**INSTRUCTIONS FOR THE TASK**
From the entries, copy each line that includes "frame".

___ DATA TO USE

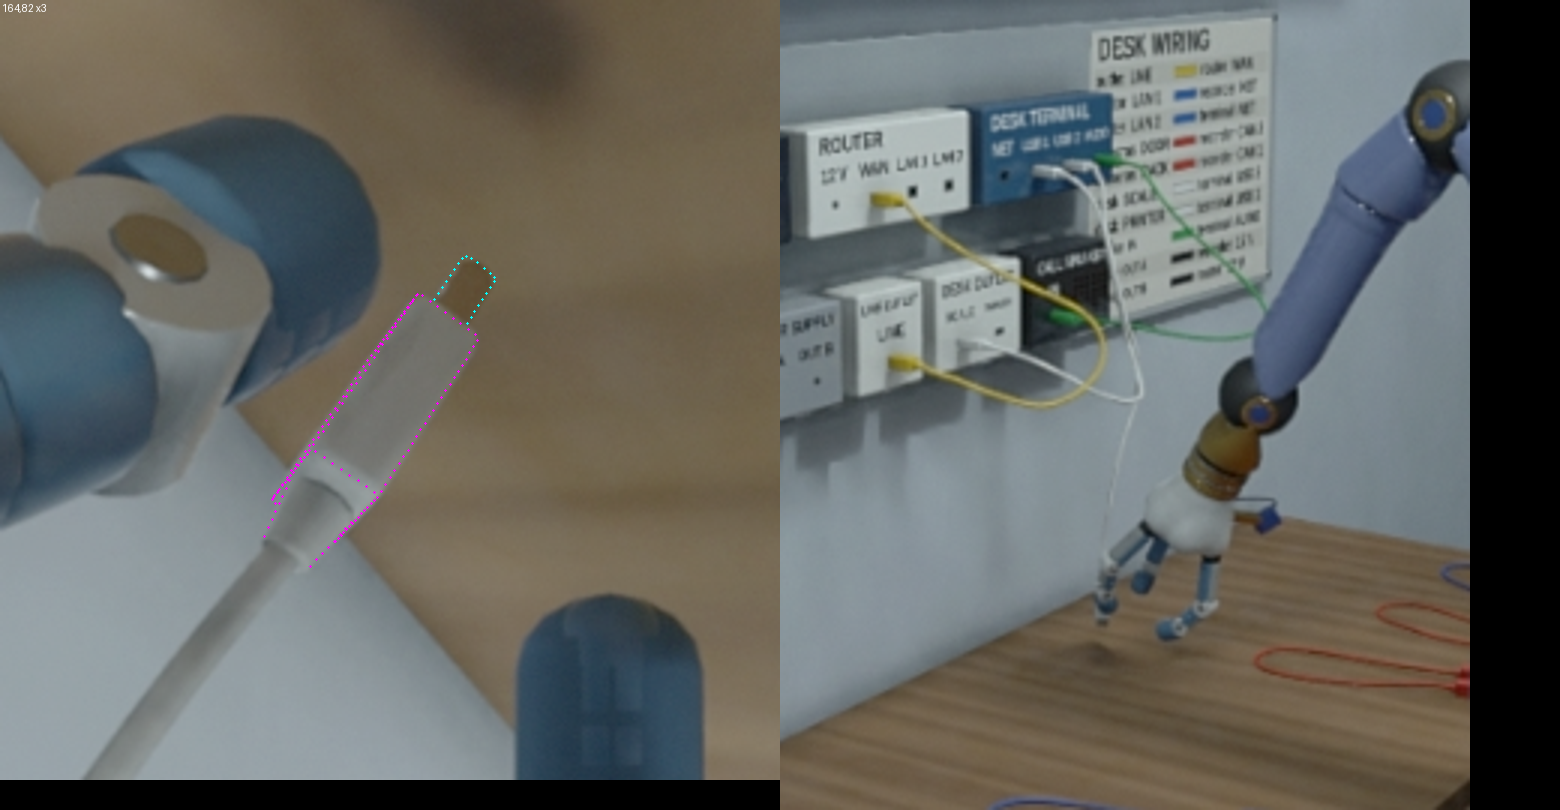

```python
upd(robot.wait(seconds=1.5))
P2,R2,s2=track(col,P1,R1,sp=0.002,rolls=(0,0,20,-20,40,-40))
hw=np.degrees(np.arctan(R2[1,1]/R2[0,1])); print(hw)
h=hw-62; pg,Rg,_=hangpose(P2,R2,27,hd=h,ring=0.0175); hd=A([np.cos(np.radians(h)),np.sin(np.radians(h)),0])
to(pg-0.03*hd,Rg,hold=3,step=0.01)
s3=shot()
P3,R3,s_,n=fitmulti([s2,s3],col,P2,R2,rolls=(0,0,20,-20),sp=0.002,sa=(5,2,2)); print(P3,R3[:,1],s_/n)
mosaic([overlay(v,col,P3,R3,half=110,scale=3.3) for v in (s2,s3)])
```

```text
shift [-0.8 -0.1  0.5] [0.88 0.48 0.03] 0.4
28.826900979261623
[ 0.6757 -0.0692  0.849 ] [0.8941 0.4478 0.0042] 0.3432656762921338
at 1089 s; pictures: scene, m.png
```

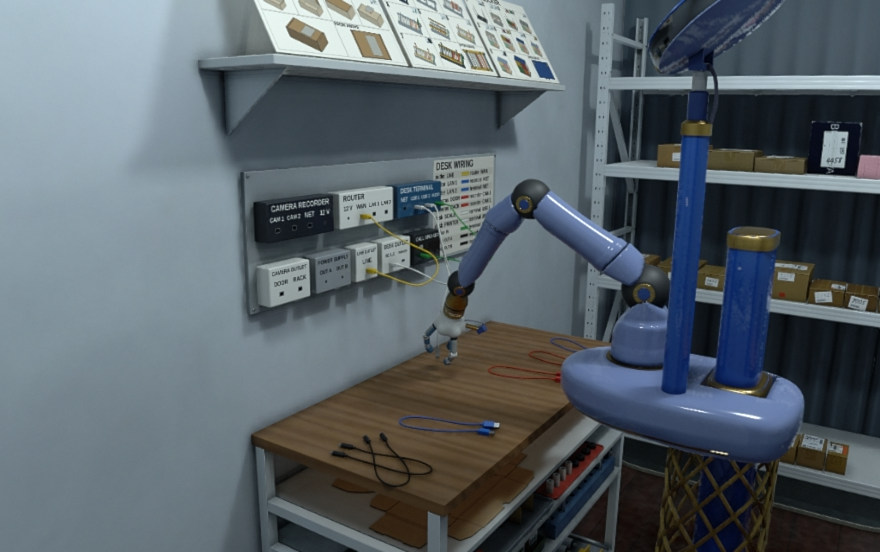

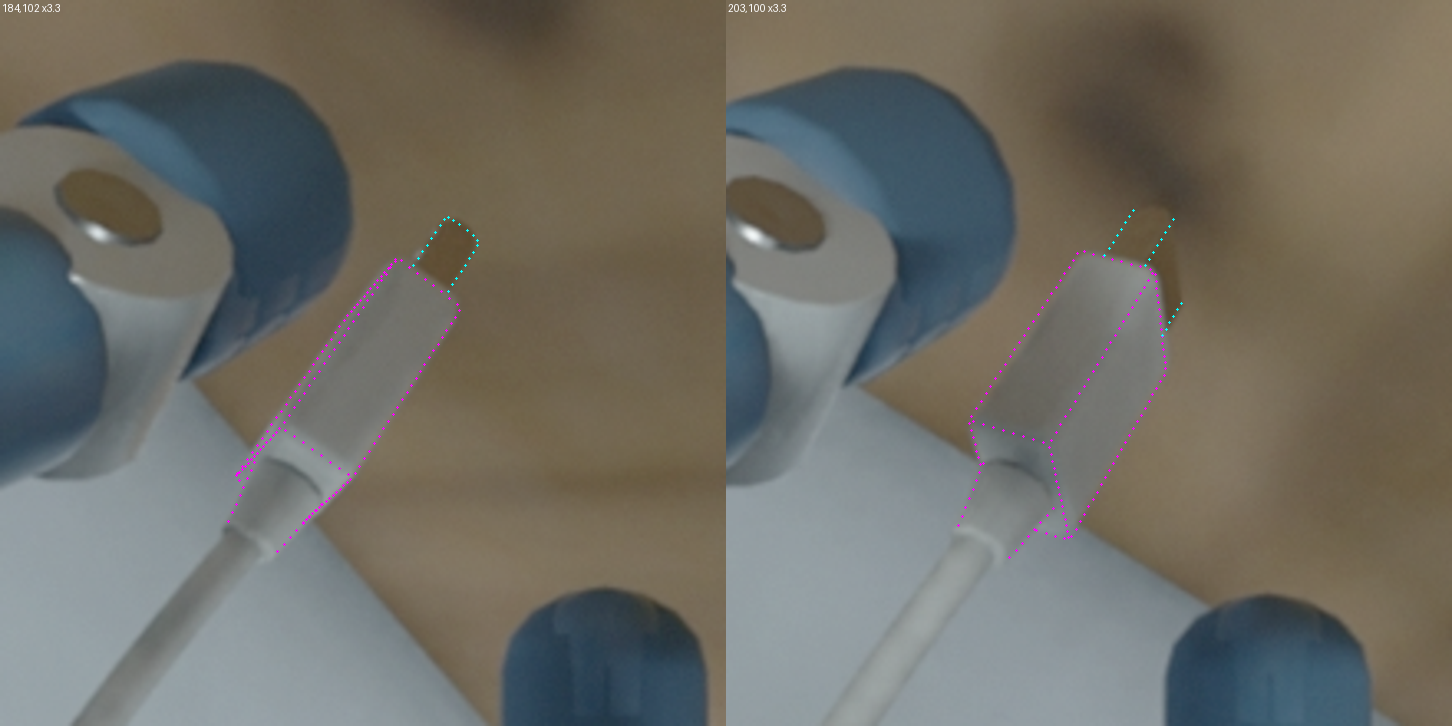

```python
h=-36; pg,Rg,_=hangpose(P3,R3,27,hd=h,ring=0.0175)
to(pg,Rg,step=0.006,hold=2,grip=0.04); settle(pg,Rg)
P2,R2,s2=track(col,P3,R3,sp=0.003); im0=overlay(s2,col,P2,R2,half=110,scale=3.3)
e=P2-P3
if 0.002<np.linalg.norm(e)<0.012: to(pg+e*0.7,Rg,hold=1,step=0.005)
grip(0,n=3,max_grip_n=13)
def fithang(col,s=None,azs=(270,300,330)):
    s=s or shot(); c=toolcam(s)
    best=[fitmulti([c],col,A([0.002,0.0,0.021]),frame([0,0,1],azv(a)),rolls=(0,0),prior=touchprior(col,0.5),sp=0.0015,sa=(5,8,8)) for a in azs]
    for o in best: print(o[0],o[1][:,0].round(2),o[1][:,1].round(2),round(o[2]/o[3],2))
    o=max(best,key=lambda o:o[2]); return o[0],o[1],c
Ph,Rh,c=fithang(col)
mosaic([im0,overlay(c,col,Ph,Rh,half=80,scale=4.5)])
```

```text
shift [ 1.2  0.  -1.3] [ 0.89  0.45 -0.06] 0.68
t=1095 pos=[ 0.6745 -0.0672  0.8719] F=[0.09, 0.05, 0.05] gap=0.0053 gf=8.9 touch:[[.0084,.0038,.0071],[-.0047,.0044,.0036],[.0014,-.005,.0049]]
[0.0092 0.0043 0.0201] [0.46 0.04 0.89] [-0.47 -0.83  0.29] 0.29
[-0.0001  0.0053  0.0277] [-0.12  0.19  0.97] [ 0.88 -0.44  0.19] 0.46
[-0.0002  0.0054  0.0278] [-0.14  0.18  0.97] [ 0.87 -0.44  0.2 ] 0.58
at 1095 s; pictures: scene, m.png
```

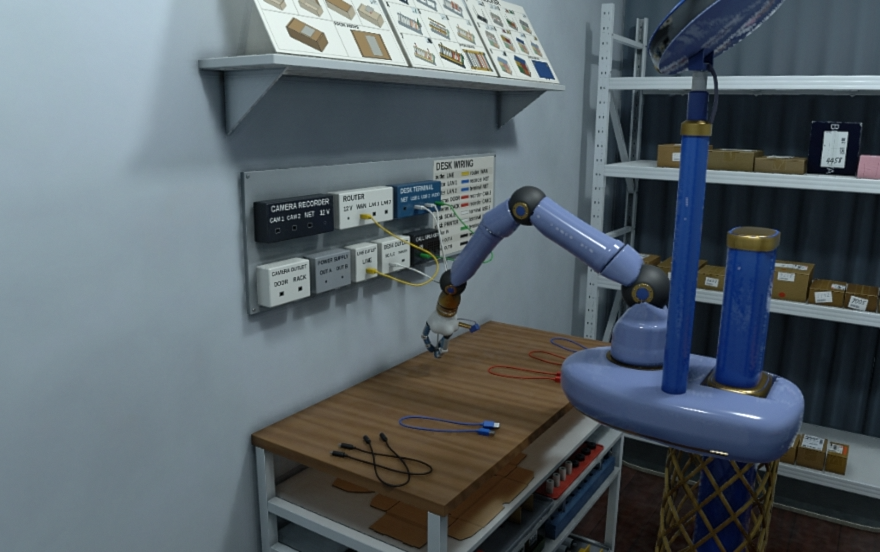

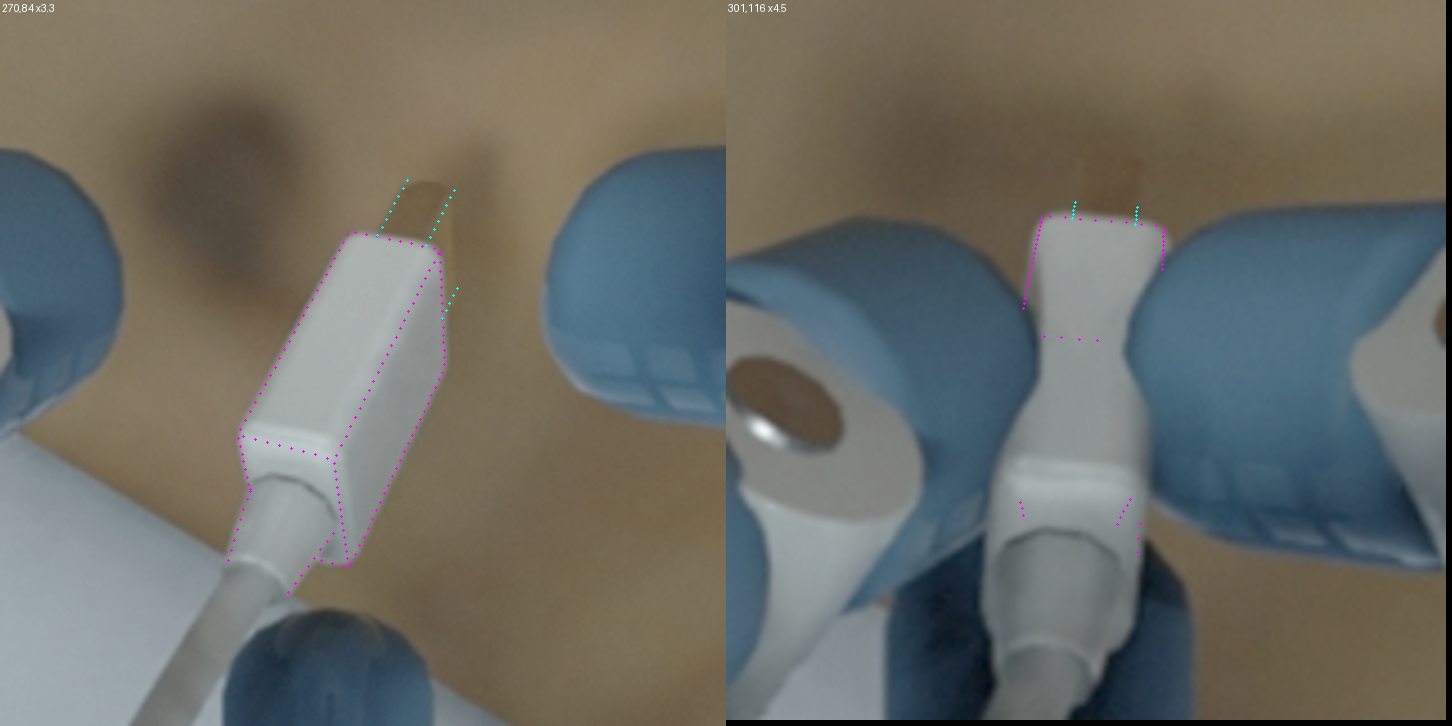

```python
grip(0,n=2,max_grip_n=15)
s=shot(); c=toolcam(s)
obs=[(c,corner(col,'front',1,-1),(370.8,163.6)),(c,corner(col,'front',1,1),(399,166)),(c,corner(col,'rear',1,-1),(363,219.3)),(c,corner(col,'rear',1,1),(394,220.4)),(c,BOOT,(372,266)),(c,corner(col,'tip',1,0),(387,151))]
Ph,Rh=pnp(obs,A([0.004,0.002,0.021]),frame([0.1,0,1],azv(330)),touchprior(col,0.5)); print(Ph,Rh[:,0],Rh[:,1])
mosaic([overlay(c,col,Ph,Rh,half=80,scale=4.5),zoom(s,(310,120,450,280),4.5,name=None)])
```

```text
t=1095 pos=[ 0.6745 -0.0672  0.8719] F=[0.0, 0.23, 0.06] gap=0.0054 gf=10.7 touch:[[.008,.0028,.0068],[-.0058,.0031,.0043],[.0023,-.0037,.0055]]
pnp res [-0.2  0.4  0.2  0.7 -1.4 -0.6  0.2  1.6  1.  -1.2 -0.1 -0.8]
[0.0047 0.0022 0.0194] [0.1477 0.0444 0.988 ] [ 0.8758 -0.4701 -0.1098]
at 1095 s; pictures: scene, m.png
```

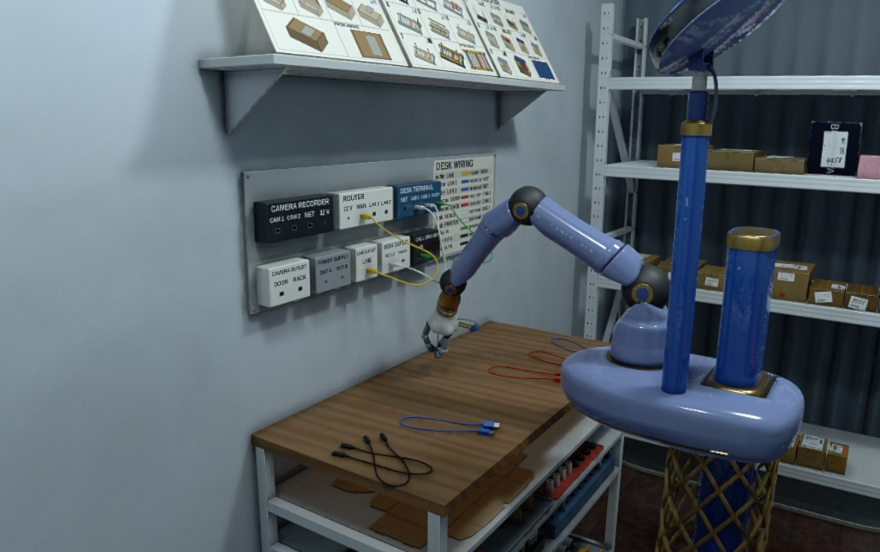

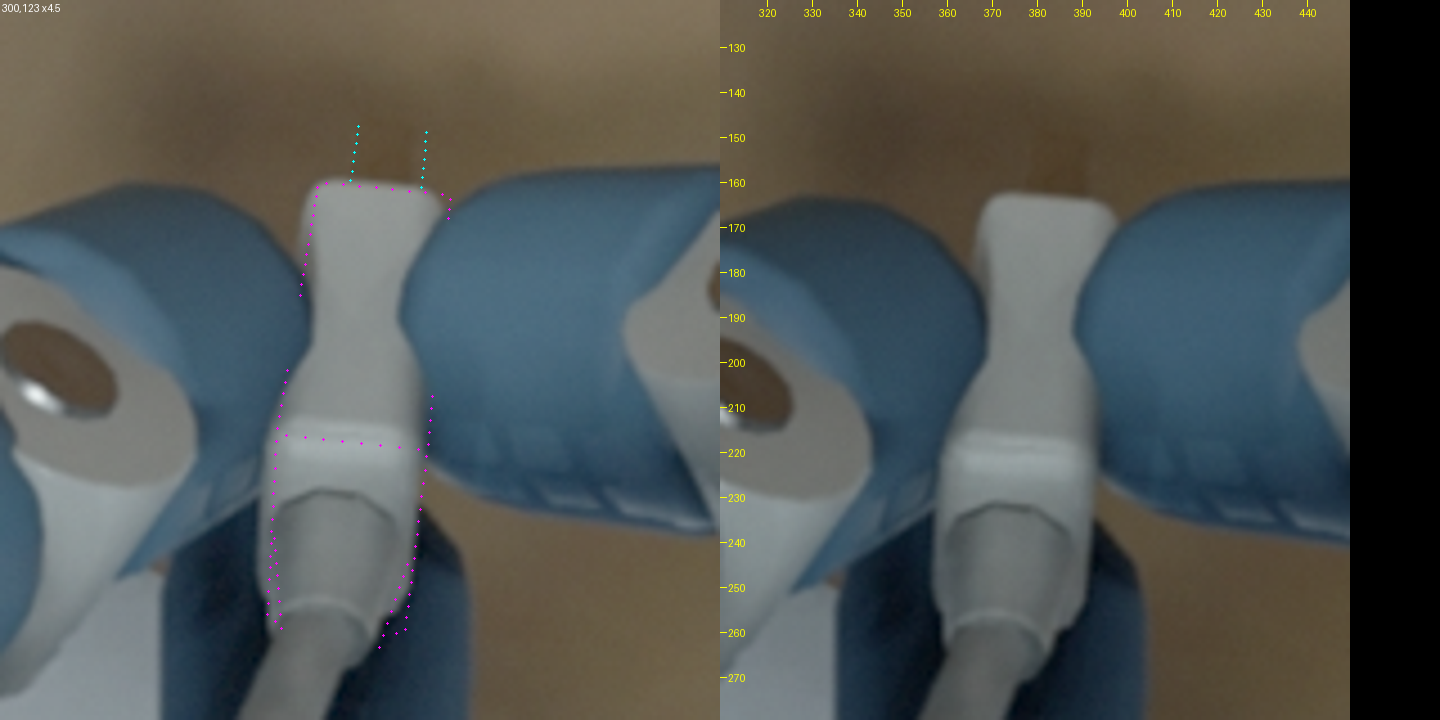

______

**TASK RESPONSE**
    best=[fitmulti([c],col,A([0.002,0.0,0.021]),frame([0,0,1],azv(a)),rolls=(0,0),prior=touchprior(col,0.5),sp=0.0015,sa=(5,8,8)) for a in azs]
Ph,Rh=pnp(obs,A([0.004,0.002,0.021]),frame([0.1,0,1],azv(330)),touchprior(col,0.5)); print(Ph,Rh[:,0],Rh[:,1])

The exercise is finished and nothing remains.